Statement by Laurie M. Flynn, Executive Director,
The National Alliance for the Mentally Ill

Contact:
Mary Rappaport 703-312-7886
Bob Carolla (703) 516-7963
For Immediate Release
22 Jun 99

ARLINGTON, VA - The Supreme Court's decision in Olmstead v. L.C. provides an incremental victory for persons suffering from mental illness by affirming the presumption for treatment in community settings under Title II of the Americans with Disabilities Act (ADA). NAMI especially is pleased that the Court's 6-3 majority followed the moderate course which we urged in our amici curiae brief filed with the American Psychiatric Association.
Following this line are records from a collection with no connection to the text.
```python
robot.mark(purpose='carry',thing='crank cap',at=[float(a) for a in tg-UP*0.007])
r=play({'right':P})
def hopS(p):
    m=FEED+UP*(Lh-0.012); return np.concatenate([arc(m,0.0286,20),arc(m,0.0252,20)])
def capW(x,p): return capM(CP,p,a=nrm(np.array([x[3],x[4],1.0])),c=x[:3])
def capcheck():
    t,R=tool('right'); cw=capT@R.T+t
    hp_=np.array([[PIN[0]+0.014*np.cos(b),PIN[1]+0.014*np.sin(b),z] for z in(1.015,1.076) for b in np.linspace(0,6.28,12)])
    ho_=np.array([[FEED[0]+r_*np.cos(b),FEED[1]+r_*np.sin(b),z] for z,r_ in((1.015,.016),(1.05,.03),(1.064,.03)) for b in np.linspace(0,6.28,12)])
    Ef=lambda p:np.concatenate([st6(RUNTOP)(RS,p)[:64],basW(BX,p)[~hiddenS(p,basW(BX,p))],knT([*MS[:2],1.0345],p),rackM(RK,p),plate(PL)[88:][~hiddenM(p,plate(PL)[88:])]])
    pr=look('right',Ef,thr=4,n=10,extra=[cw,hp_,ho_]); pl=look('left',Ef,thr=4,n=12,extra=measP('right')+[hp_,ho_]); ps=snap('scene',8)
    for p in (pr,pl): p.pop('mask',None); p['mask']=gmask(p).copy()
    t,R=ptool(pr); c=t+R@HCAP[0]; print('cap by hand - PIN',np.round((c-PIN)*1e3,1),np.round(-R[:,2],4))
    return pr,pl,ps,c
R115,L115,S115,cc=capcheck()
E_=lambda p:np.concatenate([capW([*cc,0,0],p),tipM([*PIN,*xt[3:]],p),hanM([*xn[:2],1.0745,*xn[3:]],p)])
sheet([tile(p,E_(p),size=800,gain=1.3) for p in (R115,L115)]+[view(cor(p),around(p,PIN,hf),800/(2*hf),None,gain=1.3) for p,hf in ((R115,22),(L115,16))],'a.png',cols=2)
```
Absent justification, the Court has ruled that "institutional isolation" of persons with disabilities represents discrimination based on "unwarranted assumptions" and which "severely diminishes the everyday life activities of individuals."

This principle is now settled as a matter of law. The decision represents a solid step forward for those who have been discriminated against by being unjustifiably deprived of the opportunity to live in the community. At the same time, the Court has left open two major issues for the future.

In addressing state discretion to maintain a range of institutional and community facilities and services, the Court noted that the ADA could be fulfilled if there was "a comprehensive, effectively working plan for placing qualified persons with mental disabilities in less restrictive settings and a waiting list that moved at a reasonable pace." This language provides a rudimentary standard by which to measure state systems, but "a reasonable pace" for community placement is undefined.

The Court also did not address the level of services that may be necessary to ensure adequate treatment in a community--although the opinion includes some language that seems to prohibit placement in "an inappropriate setting, such as a homeless shelter." In other words, the decision does not guarantee that states will develop systems of community care that effectively address the needs of people with severe mental illnesses. Advocates still will face challenges at the local, state and federal levels to ensure that people with severe mental illnesses receive the kind of services and supports they need to live safely in the community.